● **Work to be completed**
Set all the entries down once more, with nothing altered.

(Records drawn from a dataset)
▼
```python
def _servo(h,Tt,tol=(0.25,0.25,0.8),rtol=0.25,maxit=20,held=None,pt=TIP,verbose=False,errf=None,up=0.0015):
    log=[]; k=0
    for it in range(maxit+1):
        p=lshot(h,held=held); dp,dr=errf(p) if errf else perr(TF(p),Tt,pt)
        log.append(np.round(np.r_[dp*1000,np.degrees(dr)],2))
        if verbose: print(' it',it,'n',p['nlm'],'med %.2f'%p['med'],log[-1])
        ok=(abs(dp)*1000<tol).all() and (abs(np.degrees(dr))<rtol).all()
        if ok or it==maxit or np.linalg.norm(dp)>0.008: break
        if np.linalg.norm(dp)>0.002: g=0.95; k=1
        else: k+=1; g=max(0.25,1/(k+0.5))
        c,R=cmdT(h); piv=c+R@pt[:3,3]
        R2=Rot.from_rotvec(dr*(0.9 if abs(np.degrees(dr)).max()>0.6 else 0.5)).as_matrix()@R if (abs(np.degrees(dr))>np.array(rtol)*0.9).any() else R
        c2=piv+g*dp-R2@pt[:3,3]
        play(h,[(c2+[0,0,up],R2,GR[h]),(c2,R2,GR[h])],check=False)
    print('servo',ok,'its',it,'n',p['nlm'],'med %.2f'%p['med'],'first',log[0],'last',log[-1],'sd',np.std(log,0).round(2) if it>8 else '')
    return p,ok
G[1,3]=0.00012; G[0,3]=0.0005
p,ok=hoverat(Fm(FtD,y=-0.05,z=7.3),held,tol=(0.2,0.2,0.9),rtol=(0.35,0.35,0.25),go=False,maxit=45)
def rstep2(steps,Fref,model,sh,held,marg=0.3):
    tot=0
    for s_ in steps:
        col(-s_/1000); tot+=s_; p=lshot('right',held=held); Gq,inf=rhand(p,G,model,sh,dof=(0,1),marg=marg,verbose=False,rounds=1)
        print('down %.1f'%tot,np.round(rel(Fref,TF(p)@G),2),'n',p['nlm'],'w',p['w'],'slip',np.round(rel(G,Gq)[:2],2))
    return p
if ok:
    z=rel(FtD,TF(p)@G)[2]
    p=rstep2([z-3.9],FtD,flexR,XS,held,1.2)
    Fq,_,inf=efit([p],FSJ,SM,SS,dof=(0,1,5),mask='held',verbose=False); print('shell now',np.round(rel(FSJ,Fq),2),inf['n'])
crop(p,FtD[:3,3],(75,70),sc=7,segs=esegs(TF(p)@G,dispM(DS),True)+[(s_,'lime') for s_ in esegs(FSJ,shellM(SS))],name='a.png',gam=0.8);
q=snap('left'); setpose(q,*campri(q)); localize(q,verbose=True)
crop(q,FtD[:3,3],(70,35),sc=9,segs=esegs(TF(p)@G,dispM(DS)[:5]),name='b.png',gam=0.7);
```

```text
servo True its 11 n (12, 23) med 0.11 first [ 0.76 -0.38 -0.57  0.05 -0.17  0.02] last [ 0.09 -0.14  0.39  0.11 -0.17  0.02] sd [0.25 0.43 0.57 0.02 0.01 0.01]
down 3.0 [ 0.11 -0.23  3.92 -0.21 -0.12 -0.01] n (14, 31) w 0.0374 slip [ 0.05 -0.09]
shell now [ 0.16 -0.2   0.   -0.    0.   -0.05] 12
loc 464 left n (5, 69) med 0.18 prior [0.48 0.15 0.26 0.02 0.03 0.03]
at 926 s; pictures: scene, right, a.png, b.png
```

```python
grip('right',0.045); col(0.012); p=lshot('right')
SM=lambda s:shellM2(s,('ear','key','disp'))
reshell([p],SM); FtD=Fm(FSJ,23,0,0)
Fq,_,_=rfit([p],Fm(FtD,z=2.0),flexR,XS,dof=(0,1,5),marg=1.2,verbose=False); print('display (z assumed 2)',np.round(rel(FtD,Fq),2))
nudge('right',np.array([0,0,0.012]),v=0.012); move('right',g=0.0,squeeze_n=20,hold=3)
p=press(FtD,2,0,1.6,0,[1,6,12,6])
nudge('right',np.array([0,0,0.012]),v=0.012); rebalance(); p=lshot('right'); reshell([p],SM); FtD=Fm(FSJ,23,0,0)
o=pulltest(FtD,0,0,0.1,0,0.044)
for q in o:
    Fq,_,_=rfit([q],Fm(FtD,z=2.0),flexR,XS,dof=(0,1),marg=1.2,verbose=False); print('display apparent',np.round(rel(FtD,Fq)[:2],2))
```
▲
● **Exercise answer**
```python
def _servo(h,Tt,tol=(0.25,0.25,0.8),rtol=0.25,maxit=20,held=None,pt=TIP,verbose=False,errf=None,up=0.0015):
    log=[]; k=0
    for it in range(maxit+1):
        p=lshot(h,held=held); dp,dr=errf(p) if errf else perr(TF(p),Tt,pt)
        log.append(np.round(np.r_[dp*1000,np.degrees(dr)],2))
        if verbose: print(' it',it,'n',p['nlm'],'med %.2f'%p['med'],log[-1])
        ok=(abs(dp)*1000<tol).all() and (abs(np.degrees(dr))<rtol).all()
        if ok or it==maxit or np.linalg.norm(dp)>0.008: break
        if np.linalg.norm(dp)>0.002: g=0.95; k=1
        else: k+=1; g=max(0.25,1/(k+0.5))
        c,R=cmdT(h); piv=c+R@pt[:3,3]
        R2=Rot.from_rotvec(dr*(0.9 if abs(np.degrees(dr)).max()>0.6 else 0.5)).as_matrix()@R if (abs(np.degrees(dr))>np.array(rtol)*0.9).any() else R
        c2=piv+g*dp-R2@pt[:3,3]
        play(h,[(c2+[0,0,up],R2,GR[h]),(c2,R2,GR[h])],check=False)
    print('servo',ok,'its',it,'n',p['nlm'],'med %.2f'%p['med'],'first',log[0],'last',log[-1],'sd',np.std(log,0).round(2) if it>8 else '')
    return p,ok
G[1,3]=0.00012; G[0,3]=0.0005
p,ok=hoverat(Fm(FtD,y=-0.05,z=7.3),held,tol=(0.2,0.2,0.9),rtol=(0.35,0.35,0.25),go=False,maxit=45)
def rstep2(steps,Fref,model,sh,held,marg=0.3):
    tot=0
    for s_ in steps:
        col(-s_/1000); tot+=s_; p=lshot('right',held=held); Gq,inf=rhand(p,G,model,sh,dof=(0,1),marg=marg,verbose=False,rounds=1)
        print('down %.1f'%tot,np.round(rel(Fref,TF(p)@G),2),'n',p['nlm'],'w',p['w'],'slip',np.round(rel(G,Gq)[:2],2))
    return p
if ok:
    z=rel(FtD,TF(p)@G)[2]
    p=rstep2([z-3.9],FtD,flexR,XS,held,1.2)
    Fq,_,inf=efit([p],FSJ,SM,SS,dof=(0,1,5),mask='held',verbose=False); print('shell now',np.round(rel(FSJ,Fq),2),inf['n'])
crop(p,FtD[:3,3],(75,70),sc=7,segs=esegs(TF(p)@G,dispM(DS),True)+[(s_,'lime') for s_ in esegs(FSJ,shellM(SS))],name='a.png',gam=0.8);
q=snap('left'); setpose(q,*campri(q)); localize(q,verbose=True)
crop(q,FtD[:3,3],(70,35),sc=9,segs=esegs(TF(p)@G,dispM(DS)[:5]),name='b.png',gam=0.7);
```

```text
servo True its 11 n (12, 23) med 0.11 first [ 0.76 -0.38 -0.57  0.05 -0.17  0.02] last [ 0.09 -0.14  0.39  0.11 -0.17  0.02] sd [0.25 0.43 0.57 0.02 0.01 0.01]
down 3.0 [ 0.11 -0.23  3.92 -0.21 -0.12 -0.01] n (14, 31) w 0.0374 slip [ 0.05 -0.09]
shell now [ 0.16 -0.2   0.   -0.    0.   -0.05] 12
loc 464 left n (5, 69) med 0.18 prior [0.48 0.15 0.26 0.02 0.03 0.03]
at 926 s; pictures: scene, right, a.png, b.png
```

```python
grip('right',0.045); col(0.012); p=lshot('right')
SM=lambda s:shellM2(s,('ear','key','disp'))
reshell([p],SM); FtD=Fm(FSJ,23,0,0)
Fq,_,_=rfit([p],Fm(FtD,z=2.0),flexR,XS,dof=(0,1,5),marg=1.2,verbose=False); print('display (z assumed 2)',np.round(rel(FtD,Fq),2))
nudge('right',np.array([0,0,0.012]),v=0.012); move('right',g=0.0,squeeze_n=20,hold=3)
p=press(FtD,2,0,1.6,0,[1,6,12,6])
nudge('right',np.array([0,0,0.012]),v=0.012); rebalance(); p=lshot('right'); reshell([p],SM); FtD=Fm(FSJ,23,0,0)
o=pulltest(FtD,0,0,0.1,0,0.044)
for q in o:
    Fq,_,_=rfit([q],Fm(FtD,z=2.0),flexR,XS,dof=(0,1),marg=1.2,verbose=False); print('display apparent',np.round(rel(FtD,Fq)[:2],2))
```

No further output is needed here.